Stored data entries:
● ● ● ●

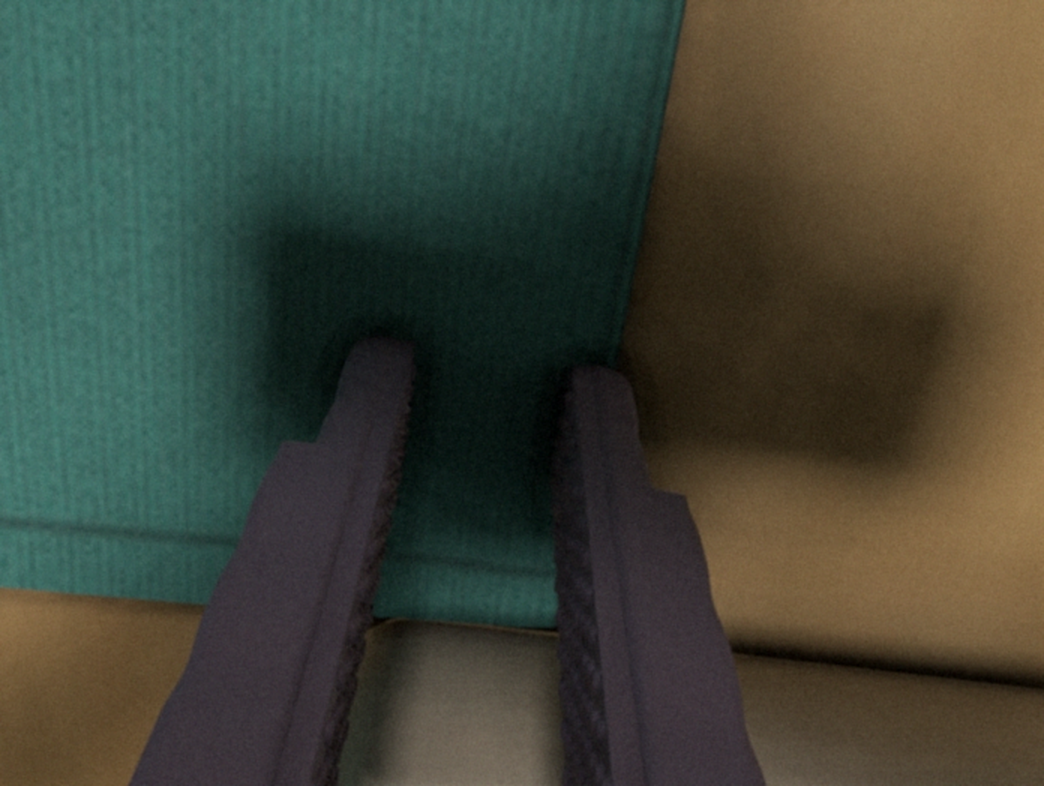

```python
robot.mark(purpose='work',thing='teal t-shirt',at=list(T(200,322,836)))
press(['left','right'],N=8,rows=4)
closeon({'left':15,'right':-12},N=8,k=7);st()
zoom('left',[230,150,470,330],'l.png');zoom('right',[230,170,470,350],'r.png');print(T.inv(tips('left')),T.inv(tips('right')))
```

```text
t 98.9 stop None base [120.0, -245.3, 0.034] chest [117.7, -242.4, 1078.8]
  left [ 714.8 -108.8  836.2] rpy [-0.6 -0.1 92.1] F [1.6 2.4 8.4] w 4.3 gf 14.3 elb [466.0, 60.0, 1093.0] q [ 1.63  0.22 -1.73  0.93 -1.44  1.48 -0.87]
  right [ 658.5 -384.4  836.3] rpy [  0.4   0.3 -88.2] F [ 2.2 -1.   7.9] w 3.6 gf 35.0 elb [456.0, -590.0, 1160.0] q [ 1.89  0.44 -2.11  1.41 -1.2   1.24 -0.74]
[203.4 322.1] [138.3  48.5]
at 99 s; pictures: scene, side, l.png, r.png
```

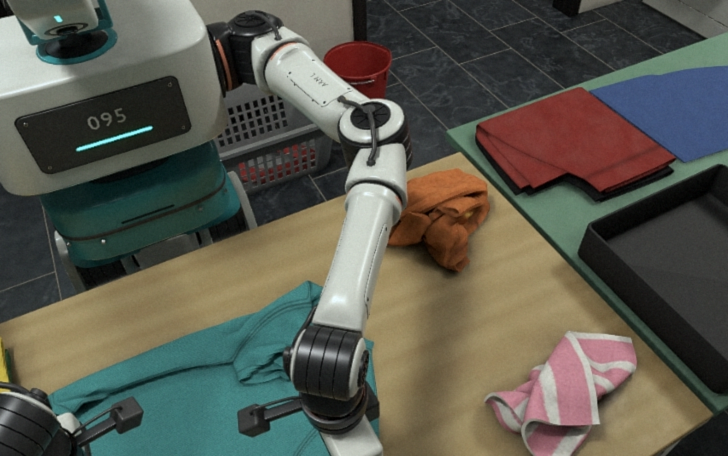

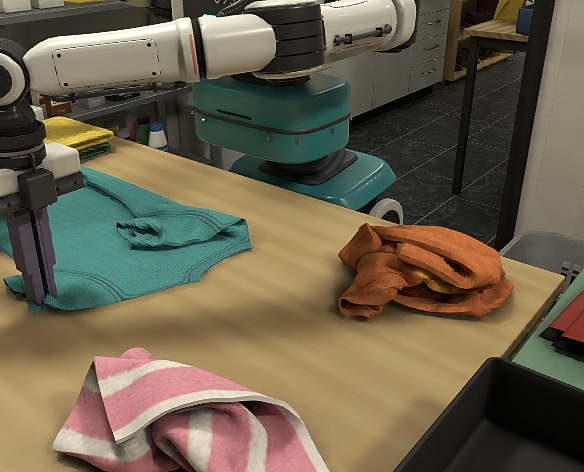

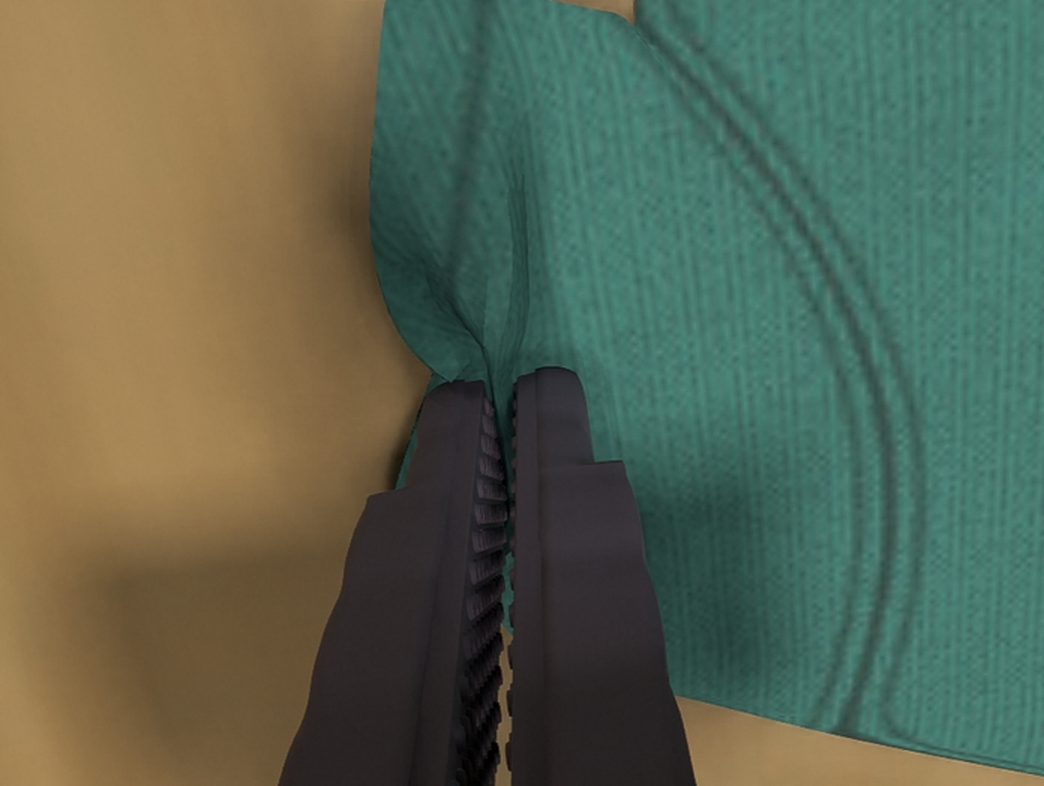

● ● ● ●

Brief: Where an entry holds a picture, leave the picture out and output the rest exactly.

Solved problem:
```python
robot.mark(purpose='work',thing='teal t-shirt',at=list(T(200,322,836)))
press(['left','right'],N=8,rows=4)
closeon({'left':15,'right':-12},N=8,k=7);st()
zoom('left',[230,150,470,330],'l.png');zoom('right',[230,170,470,350],'r.png');print(T.inv(tips('left')),T.inv(tips('right')))
```

```text
t 98.9 stop None base [120.0, -245.3, 0.034] chest [117.7, -242.4, 1078.8]
  left [ 714.8 -108.8  836.2] rpy [-0.6 -0.1 92.1] F [1.6 2.4 8.4] w 4.3 gf 14.3 elb [466.0, 60.0, 1093.0] q [ 1.63  0.22 -1.73  0.93 -1.44  1.48 -0.87]
  right [ 658.5 -384.4  836.3] rpy [  0.4   0.3 -88.2] F [ 2.2 -1.   7.9] w 3.6 gf 35.0 elb [456.0, -590.0, 1160.0] q [ 1.89  0.44 -2.11  1.41 -1.2   1.24 -0.74]
[203.4 322.1] [138.3  48.5]
at 99 s; pictures: scene, side, l.png, r.png
```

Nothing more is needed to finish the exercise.